Fig. 7 Porphyrin self-assembled nanoparticles restrict porphyrin aggregation to enhance PDT. Advantages: a. Limited tetraphenylporphyrin precipitates b. High 1O2 generation efficiency
On this basis, Jin and co-workers prepared alternating copolymers (P(MIPOSS-alt-VBTPP)-b-POEGMA) using 4-vinylbenzyl terminal tetraphenylporphyrin (VBTPP) and maleimide isobutyl polyhedral oligomeric sesquioxane (MIPOSS) as starting monomers by alternating reversible addition-rupture chain transfer (RAFT) polymerization(Jin et al. 2018). In which porphyrins and polyhedral oligo-sesquisiloxanes (POSS) are alternately mounted on the main chain. They self-assemble into nanoparticles in water. The aggregation-induced quenching (AIQ) phenomenon among the porphyrin units can be effectively reduced by the spatial cage structure and alternating structure of the POSS units. In vitro dark cytotoxicity and phototoxicity assays. Cells treated with 50 μg/mL of polymer nanoparticles (concentration of porphyrin) showed no significant dark cytotoxicity. At a concentration of 25 μg/mL, the phototoxicity of PM nanoparticles without POSS units (control group) was significantly lower than that of the experimental group. This result indicated that the POSS units with spatial cage structure in the block copolymer could effectively improve the photocatalytic efficiency. The group further evaluated the in vivo efficacy of PDT by intravenous injection. The results showed that the tumors of both nanoparticle-treated mice were inhibited, and the tumors of one group of experimentally treated mice were almost eradicated. This suggests that P(MIPOSS-alt-VBTPP)-b-POEGMA with a spatial cage-like structure has better PDT efficacy.

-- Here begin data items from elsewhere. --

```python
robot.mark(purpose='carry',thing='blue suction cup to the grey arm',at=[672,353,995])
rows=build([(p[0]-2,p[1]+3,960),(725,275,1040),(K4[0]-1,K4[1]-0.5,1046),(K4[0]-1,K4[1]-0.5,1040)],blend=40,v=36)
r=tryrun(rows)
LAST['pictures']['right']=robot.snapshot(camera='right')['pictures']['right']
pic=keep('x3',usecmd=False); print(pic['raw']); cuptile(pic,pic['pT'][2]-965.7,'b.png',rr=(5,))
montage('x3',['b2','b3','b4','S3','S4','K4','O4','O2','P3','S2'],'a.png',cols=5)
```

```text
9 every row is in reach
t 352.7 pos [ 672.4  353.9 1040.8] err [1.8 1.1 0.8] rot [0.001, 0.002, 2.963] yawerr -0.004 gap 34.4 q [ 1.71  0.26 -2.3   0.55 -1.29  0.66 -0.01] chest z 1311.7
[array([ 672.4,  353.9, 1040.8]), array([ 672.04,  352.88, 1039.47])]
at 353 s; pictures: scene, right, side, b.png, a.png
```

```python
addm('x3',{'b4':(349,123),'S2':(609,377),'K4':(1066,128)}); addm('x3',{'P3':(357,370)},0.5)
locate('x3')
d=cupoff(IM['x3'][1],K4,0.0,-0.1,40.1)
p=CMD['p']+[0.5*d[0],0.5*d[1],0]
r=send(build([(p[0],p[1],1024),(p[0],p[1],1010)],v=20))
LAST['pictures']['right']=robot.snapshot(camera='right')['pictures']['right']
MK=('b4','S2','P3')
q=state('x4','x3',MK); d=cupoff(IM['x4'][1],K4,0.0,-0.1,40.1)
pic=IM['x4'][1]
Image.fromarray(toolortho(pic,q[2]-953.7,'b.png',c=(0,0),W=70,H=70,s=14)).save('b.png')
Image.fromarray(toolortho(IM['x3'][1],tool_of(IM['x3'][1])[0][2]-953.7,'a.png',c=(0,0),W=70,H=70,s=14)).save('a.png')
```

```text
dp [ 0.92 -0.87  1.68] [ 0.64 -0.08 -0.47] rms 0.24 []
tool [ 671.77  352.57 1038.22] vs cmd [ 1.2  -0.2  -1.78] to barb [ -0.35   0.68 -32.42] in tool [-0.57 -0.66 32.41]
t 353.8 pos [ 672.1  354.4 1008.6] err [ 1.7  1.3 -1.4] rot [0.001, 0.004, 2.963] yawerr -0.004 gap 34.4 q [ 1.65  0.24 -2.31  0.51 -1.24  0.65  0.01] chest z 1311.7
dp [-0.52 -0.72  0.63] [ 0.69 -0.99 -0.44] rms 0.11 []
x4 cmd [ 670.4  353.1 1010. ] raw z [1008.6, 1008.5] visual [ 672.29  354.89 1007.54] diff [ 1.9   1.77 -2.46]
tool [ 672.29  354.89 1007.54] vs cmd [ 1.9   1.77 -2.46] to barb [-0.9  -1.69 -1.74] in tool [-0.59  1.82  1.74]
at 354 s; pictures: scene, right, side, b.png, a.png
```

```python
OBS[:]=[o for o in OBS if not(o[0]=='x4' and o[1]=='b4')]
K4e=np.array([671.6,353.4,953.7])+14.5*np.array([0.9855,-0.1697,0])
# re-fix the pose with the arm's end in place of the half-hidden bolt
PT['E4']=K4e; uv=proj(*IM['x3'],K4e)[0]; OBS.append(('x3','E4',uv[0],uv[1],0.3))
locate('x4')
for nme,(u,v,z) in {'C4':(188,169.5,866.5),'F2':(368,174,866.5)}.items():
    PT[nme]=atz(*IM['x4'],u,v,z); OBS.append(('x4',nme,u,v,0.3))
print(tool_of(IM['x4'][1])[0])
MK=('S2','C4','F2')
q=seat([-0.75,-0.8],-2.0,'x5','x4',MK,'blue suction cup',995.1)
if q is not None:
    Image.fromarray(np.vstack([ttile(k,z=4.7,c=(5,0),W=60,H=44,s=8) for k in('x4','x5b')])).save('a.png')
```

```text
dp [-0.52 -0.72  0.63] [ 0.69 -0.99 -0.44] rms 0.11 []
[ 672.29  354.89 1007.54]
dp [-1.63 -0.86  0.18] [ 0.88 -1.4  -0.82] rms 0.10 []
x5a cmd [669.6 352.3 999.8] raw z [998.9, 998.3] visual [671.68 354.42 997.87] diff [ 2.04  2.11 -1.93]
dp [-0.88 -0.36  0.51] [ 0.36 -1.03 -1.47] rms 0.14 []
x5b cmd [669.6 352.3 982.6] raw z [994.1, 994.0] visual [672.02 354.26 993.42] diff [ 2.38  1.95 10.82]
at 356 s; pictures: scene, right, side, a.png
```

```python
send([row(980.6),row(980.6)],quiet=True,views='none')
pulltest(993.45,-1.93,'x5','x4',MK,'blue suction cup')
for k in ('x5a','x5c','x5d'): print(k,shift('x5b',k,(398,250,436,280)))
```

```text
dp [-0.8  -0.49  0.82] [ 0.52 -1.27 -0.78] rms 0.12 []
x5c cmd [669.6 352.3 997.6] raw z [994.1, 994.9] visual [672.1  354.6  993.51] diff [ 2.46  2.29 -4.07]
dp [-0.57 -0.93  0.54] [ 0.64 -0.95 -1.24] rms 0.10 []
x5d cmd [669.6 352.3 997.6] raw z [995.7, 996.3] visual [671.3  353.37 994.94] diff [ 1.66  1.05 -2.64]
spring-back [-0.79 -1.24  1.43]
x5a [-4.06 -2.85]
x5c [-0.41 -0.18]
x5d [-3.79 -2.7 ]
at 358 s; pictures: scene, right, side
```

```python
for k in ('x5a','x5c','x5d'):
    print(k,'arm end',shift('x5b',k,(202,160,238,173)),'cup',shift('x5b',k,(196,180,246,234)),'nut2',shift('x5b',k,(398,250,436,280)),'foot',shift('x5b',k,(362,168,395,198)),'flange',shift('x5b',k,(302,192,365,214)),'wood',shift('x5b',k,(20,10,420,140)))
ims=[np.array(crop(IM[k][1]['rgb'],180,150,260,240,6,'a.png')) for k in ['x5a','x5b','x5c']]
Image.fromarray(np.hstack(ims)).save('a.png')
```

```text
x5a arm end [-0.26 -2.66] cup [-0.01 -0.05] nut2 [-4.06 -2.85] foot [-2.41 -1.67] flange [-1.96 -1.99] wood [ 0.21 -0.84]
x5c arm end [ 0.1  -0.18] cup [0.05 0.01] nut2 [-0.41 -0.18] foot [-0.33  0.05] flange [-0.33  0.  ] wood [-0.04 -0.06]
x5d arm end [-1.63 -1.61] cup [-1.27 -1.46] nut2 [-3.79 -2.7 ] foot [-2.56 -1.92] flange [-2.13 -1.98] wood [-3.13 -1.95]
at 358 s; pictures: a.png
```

Although several approaches have been developed to reduce aggregation-induced quenching, such as using POSS units on polymer side chains to isolate tetraphenylporphyrin (TPP) or developing tree-like macromolecules around TPP, the drug loading capacity (LC) of PS is relatively low due to the additional introduction of redundant non-therapeutic groups(Ideta et al. 2005; Jin et al. 2018). zheng and co-workers developed the first poly TPP nanoparticles prepared by cross-linking degradable reactive oxygen clusters, thiometallic linkers, and tetraphenylporphyrin derivatives, followed by co-precipitation(Zheng et al. 2019). With quantitative loading efficiency (>99%), homogeneous nanoparticles (no aggregation), and increased quantum yield of 1O2Δ = 0.79 in dimethyl sulfoxide compared to 0.52 for the original TPP). The results of the in vivo antitumor effect study of nanoparticles showed that poly TPP nanoparticles could effectively accumulate at the tumor site after 8 h of injection. 650 nm lighted TPP nanoparticles showed significant inhibition of tumor growth, and the tumor volume was about 1/10 of that in the PBS group after 10 d. In contrast, poly TPP nanoparticles showed the best therapeutic effect and significant inhibition of tumor growth. Finally, the volume of the poly TPP nanoparticles group was almost 1/5 of the original volume and 1/50 of the PBS group. This is sufficient to demonstrate the efficient drug release and excellent in vivo antitumor effect of poly TPP nanoparticles under red light irradiation.